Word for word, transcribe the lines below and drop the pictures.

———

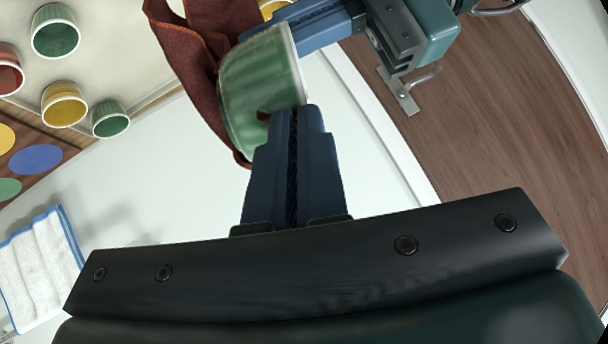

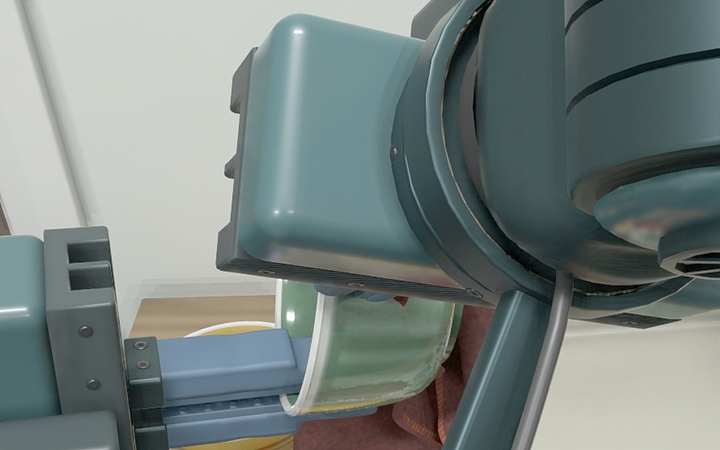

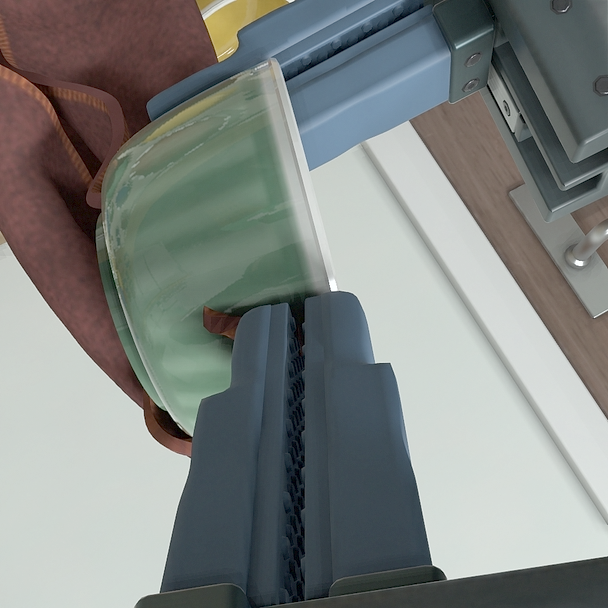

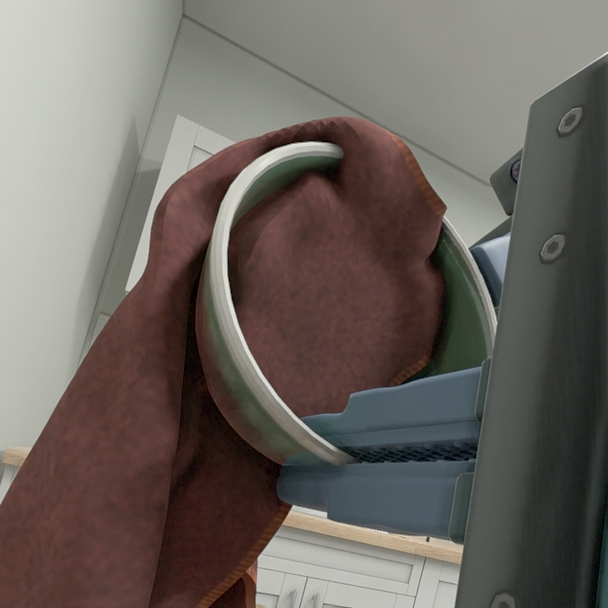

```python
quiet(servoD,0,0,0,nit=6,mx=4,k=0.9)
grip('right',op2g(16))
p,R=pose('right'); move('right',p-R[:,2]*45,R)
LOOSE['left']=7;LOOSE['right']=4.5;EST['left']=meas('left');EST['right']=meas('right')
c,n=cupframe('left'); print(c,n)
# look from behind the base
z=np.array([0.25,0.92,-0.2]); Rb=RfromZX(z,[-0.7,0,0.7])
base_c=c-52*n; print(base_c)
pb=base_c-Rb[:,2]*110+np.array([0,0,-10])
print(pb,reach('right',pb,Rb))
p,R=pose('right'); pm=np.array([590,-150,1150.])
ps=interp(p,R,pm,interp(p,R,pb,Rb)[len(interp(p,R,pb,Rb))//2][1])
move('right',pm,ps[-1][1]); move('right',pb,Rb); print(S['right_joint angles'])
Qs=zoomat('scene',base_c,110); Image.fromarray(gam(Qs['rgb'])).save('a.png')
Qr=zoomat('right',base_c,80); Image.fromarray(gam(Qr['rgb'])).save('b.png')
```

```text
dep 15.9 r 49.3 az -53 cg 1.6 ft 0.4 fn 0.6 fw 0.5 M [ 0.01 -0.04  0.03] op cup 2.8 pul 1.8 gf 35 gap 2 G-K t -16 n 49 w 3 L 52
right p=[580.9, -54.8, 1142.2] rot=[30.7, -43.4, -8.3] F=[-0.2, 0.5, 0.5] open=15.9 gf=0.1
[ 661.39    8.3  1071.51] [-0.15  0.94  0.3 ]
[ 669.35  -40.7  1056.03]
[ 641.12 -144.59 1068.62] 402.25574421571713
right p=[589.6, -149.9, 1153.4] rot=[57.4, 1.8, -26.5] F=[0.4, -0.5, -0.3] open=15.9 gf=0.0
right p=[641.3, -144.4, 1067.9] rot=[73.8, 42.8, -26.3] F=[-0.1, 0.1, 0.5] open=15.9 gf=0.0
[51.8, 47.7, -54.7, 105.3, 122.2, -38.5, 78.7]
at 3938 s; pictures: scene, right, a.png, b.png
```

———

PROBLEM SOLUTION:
```python
quiet(servoD,0,0,0,nit=6,mx=4,k=0.9)
grip('right',op2g(16))
p,R=pose('right'); move('right',p-R[:,2]*45,R)
LOOSE['left']=7;LOOSE['right']=4.5;EST['left']=meas('left');EST['right']=meas('right')
c,n=cupframe('left'); print(c,n)
# look from behind the base
z=np.array([0.25,0.92,-0.2]); Rb=RfromZX(z,[-0.7,0,0.7])
base_c=c-52*n; print(base_c)
pb=base_c-Rb[:,2]*110+np.array([0,0,-10])
print(pb,reach('right',pb,Rb))
p,R=pose('right'); pm=np.array([590,-150,1150.])
ps=interp(p,R,pm,interp(p,R,pb,Rb)[len(interp(p,R,pb,Rb))//2][1])
move('right',pm,ps[-1][1]); move('right',pb,Rb); print(S['right_joint angles'])
Qs=zoomat('scene',base_c,110); Image.fromarray(gam(Qs['rgb'])).save('a.png')
Qr=zoomat('right',base_c,80); Image.fromarray(gam(Qr['rgb'])).save('b.png')
```

```text
dep 15.9 r 49.3 az -53 cg 1.6 ft 0.4 fn 0.6 fw 0.5 M [ 0.01 -0.04  0.03] op cup 2.8 pul 1.8 gf 35 gap 2 G-K t -16 n 49 w 3 L 52
right p=[580.9, -54.8, 1142.2] rot=[30.7, -43.4, -8.3] F=[-0.2, 0.5, 0.5] open=15.9 gf=0.1
[ 661.39    8.3  1071.51] [-0.15  0.94  0.3 ]
[ 669.35  -40.7  1056.03]
[ 641.12 -144.59 1068.62] 402.25574421571713
right p=[589.6, -149.9, 1153.4] rot=[57.4, 1.8, -26.5] F=[0.4, -0.5, -0.3] open=15.9 gf=0.0
right p=[641.3, -144.4, 1067.9] rot=[73.8, 42.8, -26.3] F=[-0.1, 0.1, 0.5] open=15.9 gf=0.0
[51.8, 47.7, -54.7, 105.3, 122.2, -38.5, 78.7]
at 3938 s; pictures: scene, right, a.png, b.png
```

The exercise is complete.